22:30 Uhr. Alle Studierenden warteten auf den Nachtzug. Wir hatten ja keine Ahnung, auf was wir uns da eingelassen hatten! Die winzigen 6-er Abteile im Nachtzug waren schnell aufgeteilt. Da immer nur zwei in dem winzigen Gang in unserem Abteil stehen konnten, verschanzten sich die Restlichen in ihren Betten. In die oberen Schlafkojen kam man nur über eine kleine Leiter, die am Ende des Minigangs befestigt war. Die Koffer verstauten wir unter dem untersten Bett. So gut es eben ging, richteten wir unser Nachtquartier ein. Um 22:50 Uhr setzte sich der Zug dann endlich in Bewegung. Zumindest für einige Meter, da gleich nach der Losfahrt ein Bremstest gemacht wurde. Zum Glück sind wir bei der Wucht nicht aus den Betten gefallen. Mehr schlecht als recht schliefen wir irgendwann nach Mitternacht ein. Doch die Zuggeräusche, einsteigende Personen und Laute aus den Nachbarkabinen trugen nicht gerade für einen angenehmen Schlaf bei. Ich konnte sehr schlecht schlafen und wachte immer wieder auf, so stieg ich nachts aus meinem Bett aus der 2. Etage aus um mir die Füße zu vertreten. Das Wiederhochklettern zu meinem Schlafplatz gestaltete sich aber abenteuerlicher als gedacht. Die Leiter zu den Betten ist nämlich nur eingehängt, so sorgte ich mitten in der Nacht für eine lustige Einlage für meine halbschläfrigen Abteilgenossen, wie ich in Zeitlupe und das Metall festumklammernd mit der Leiter nach hinten fiel.

Früh um 6 Uhr schaute ich aus dem Fenster.
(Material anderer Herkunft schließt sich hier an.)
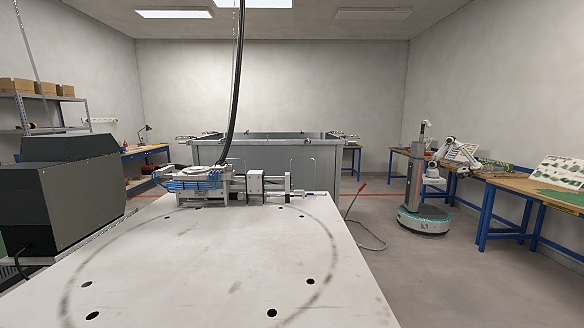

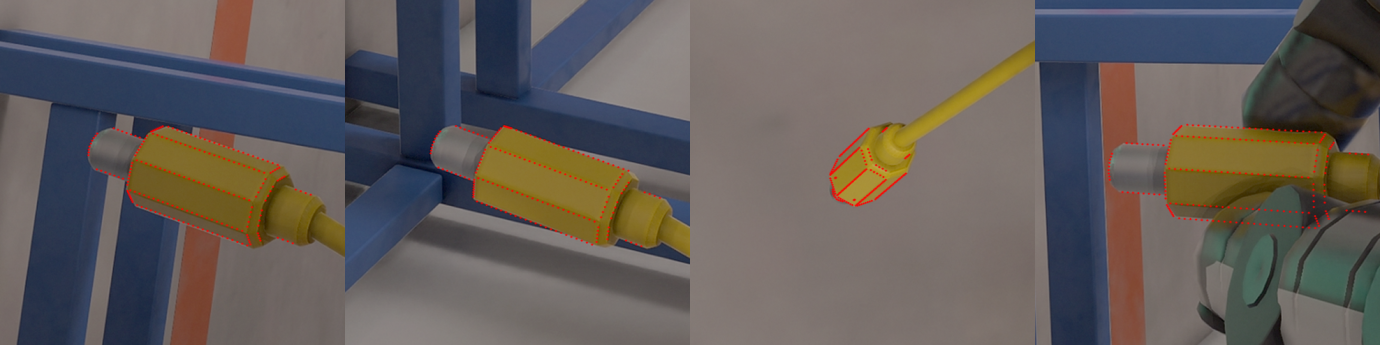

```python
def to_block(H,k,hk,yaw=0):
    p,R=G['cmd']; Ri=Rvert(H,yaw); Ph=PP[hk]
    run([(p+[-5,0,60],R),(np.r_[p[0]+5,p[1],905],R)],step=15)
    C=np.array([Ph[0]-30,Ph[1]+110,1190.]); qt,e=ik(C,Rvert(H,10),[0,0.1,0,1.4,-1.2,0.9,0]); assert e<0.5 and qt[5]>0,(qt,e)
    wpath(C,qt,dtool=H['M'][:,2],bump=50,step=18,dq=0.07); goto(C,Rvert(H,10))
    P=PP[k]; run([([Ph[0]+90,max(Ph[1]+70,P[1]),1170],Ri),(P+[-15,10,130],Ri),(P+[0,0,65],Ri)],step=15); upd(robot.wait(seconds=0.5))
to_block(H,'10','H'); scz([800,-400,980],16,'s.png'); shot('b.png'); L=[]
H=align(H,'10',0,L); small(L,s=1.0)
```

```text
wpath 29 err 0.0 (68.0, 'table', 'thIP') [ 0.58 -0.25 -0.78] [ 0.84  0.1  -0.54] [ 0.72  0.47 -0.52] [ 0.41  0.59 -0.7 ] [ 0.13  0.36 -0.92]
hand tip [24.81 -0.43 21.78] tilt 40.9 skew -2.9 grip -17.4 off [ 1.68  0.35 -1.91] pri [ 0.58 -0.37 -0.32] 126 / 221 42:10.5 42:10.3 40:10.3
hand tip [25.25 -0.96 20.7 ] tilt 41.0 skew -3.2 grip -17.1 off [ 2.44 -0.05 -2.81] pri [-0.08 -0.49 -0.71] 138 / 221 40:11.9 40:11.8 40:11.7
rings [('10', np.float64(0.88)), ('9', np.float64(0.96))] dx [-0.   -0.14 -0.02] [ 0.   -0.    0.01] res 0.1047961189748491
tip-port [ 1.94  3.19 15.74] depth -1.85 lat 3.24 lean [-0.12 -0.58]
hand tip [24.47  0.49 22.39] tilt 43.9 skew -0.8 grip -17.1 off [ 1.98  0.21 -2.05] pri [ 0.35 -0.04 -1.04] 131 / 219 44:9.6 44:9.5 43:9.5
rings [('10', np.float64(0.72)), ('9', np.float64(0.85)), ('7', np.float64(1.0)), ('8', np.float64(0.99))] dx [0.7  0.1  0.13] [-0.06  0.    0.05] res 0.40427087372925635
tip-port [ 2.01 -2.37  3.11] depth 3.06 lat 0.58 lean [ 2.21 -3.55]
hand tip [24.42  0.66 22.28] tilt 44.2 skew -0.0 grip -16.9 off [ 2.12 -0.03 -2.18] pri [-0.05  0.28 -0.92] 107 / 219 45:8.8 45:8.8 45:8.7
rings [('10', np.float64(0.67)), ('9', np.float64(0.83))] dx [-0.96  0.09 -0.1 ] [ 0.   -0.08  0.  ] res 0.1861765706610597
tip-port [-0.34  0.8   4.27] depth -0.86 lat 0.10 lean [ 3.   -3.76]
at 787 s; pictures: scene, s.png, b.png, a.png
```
In der Hoffnung, schon in den Niederlanden zu sein, war ich enttäuscht ‚Köln HBF‘ zu lesen. Es lag also noch eine ganz schöne Strecke in den engen und unbequemen Betten vor uns. 1 1/2 Stunden vor der Ankunft fing das Gewusel an. Wir packten unsere wenigen Sachen wieder ein und machten uns halbwegs für den Tag fertig.
Gegen 9 Uhr fuhren wir in Amsterdam Centraal ein und schworen uns, niewieder mit einem Nachtzug zu fahren. 😉

Ab hier konnten wir uns entweder den Dozenten zu Fuß anschließen oder auf eigene Faust mit dem Bus in unser Hostel fahren. Ohne lange zu zögern, nahmen wir zu dritt den Bus und waren als Erste an der Unterkunft angekommen. Dort hieß es erstmal Handy aufladen! Schließlich hatten diese seit über 24 Stunden keine Steckdose mehr gesehen. Zusammen mit Leonie, Anni und Nina ging es auf unser Zimmer um unsere Taschen abzustellen und schon ging es weiter zu einem der noch vielen folgenden Kunstmuseum. Als erstes stand das Rijksmuseum auf dem Plan. Hier sollten wir uns von dem Künstler Jan Vermeer oder Rembrandt ein Werk aussuchen und eine Werk-Analytische Zeichnung erstellen, 4 Stunden waren für dieses Museum eingeplant.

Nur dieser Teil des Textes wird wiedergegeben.